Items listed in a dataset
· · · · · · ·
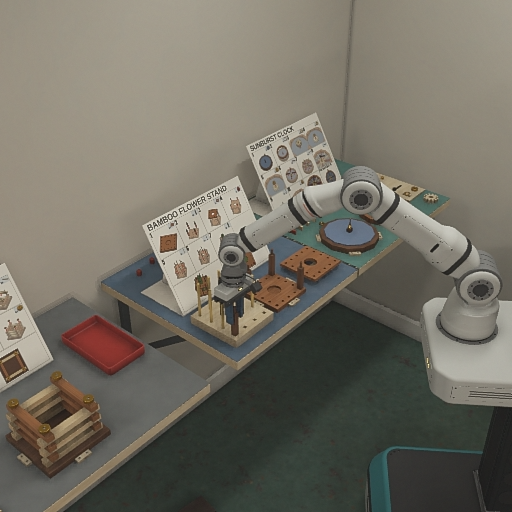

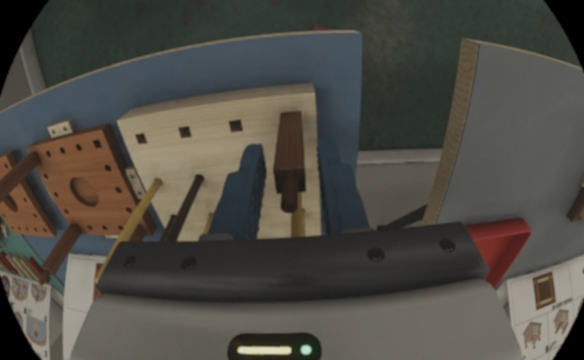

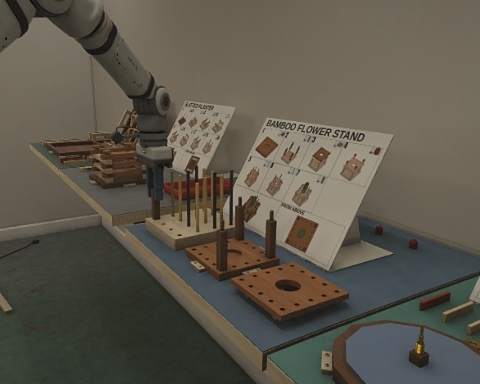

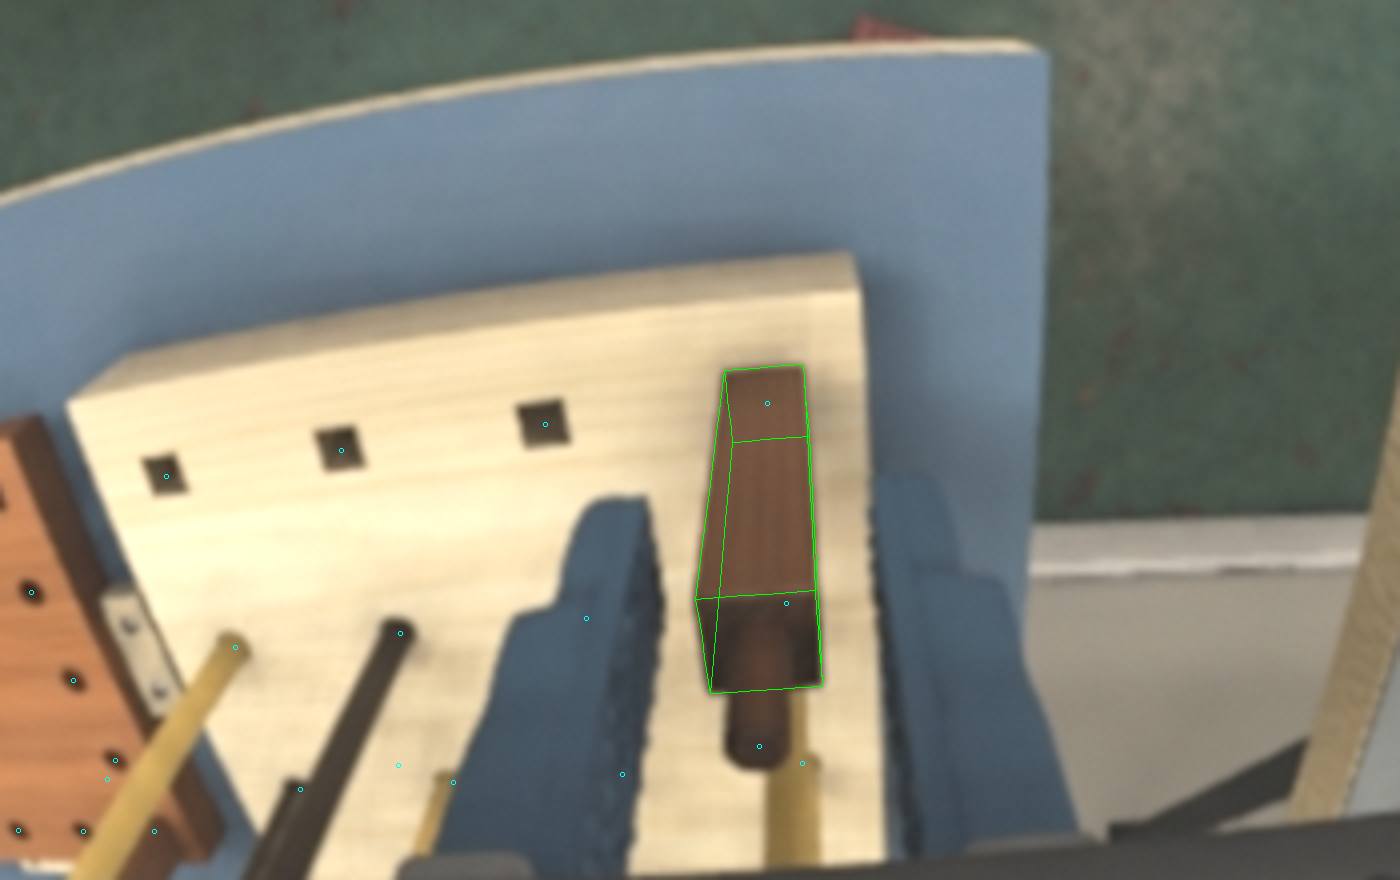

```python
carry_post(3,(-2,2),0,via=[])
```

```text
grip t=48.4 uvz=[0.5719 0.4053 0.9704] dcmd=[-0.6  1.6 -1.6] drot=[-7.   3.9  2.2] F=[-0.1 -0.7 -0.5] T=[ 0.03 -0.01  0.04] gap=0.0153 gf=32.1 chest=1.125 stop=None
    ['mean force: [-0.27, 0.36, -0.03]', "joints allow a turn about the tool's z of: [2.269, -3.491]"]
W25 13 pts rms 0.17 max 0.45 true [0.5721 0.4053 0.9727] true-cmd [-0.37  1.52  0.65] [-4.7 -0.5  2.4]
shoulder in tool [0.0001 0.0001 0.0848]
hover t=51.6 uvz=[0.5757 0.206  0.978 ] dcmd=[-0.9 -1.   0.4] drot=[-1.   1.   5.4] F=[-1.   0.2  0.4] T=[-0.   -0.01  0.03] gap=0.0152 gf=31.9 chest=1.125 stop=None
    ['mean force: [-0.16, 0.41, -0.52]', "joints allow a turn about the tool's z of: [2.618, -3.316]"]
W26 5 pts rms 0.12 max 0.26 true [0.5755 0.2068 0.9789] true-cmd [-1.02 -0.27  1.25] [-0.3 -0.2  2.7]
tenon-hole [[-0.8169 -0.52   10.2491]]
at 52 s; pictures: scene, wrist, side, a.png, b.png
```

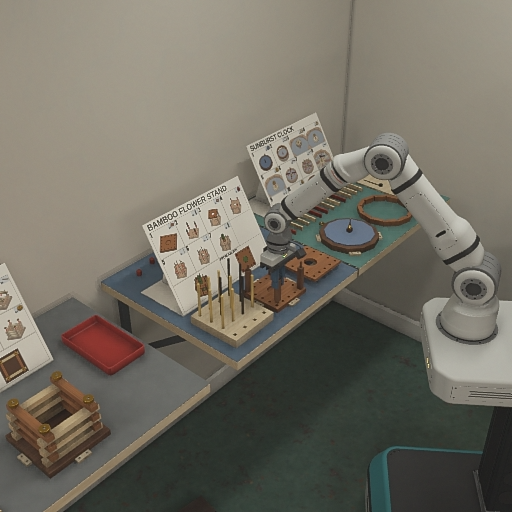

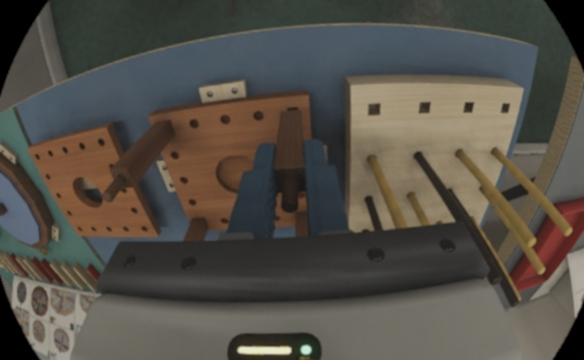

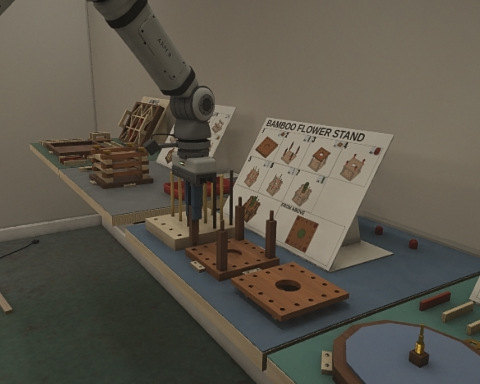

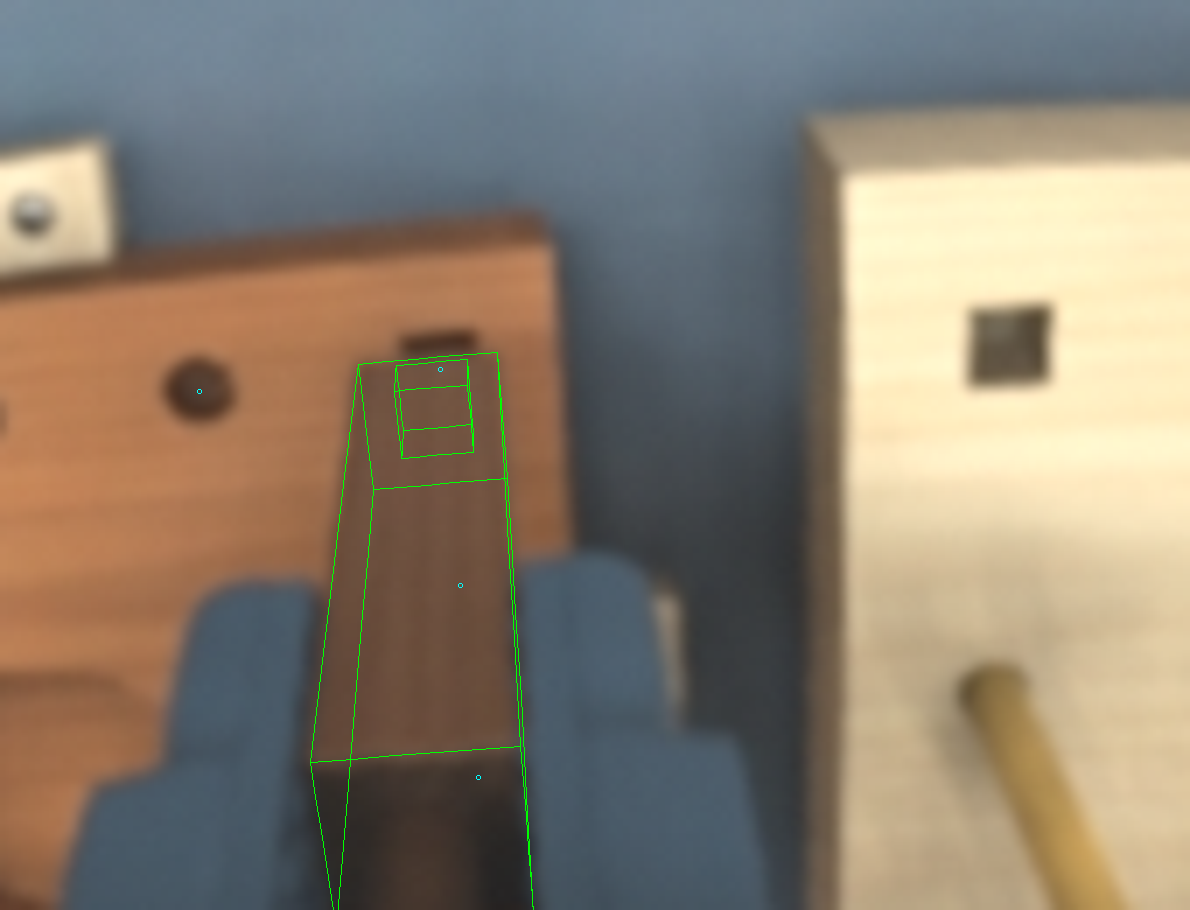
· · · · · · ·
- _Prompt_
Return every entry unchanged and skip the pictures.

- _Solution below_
```python
carry_post(3,(-2,2),0,via=[])
```

```text
grip t=48.4 uvz=[0.5719 0.4053 0.9704] dcmd=[-0.6  1.6 -1.6] drot=[-7.   3.9  2.2] F=[-0.1 -0.7 -0.5] T=[ 0.03 -0.01  0.04] gap=0.0153 gf=32.1 chest=1.125 stop=None
    ['mean force: [-0.27, 0.36, -0.03]', "joints allow a turn about the tool's z of: [2.269, -3.491]"]
W25 13 pts rms 0.17 max 0.45 true [0.5721 0.4053 0.9727] true-cmd [-0.37  1.52  0.65] [-4.7 -0.5  2.4]
shoulder in tool [0.0001 0.0001 0.0848]
hover t=51.6 uvz=[0.5757 0.206  0.978 ] dcmd=[-0.9 -1.   0.4] drot=[-1.   1.   5.4] F=[-1.   0.2  0.4] T=[-0.   -0.01  0.03] gap=0.0152 gf=31.9 chest=1.125 stop=None
    ['mean force: [-0.16, 0.41, -0.52]', "joints allow a turn about the tool's z of: [2.618, -3.316]"]
W26 5 pts rms 0.12 max 0.26 true [0.5755 0.2068 0.9789] true-cmd [-1.02 -0.27  1.25] [-0.3 -0.2  2.7]
tenon-hole [[-0.8169 -0.52   10.2491]]
at 52 s; pictures: scene, wrist, side, a.png, b.png
```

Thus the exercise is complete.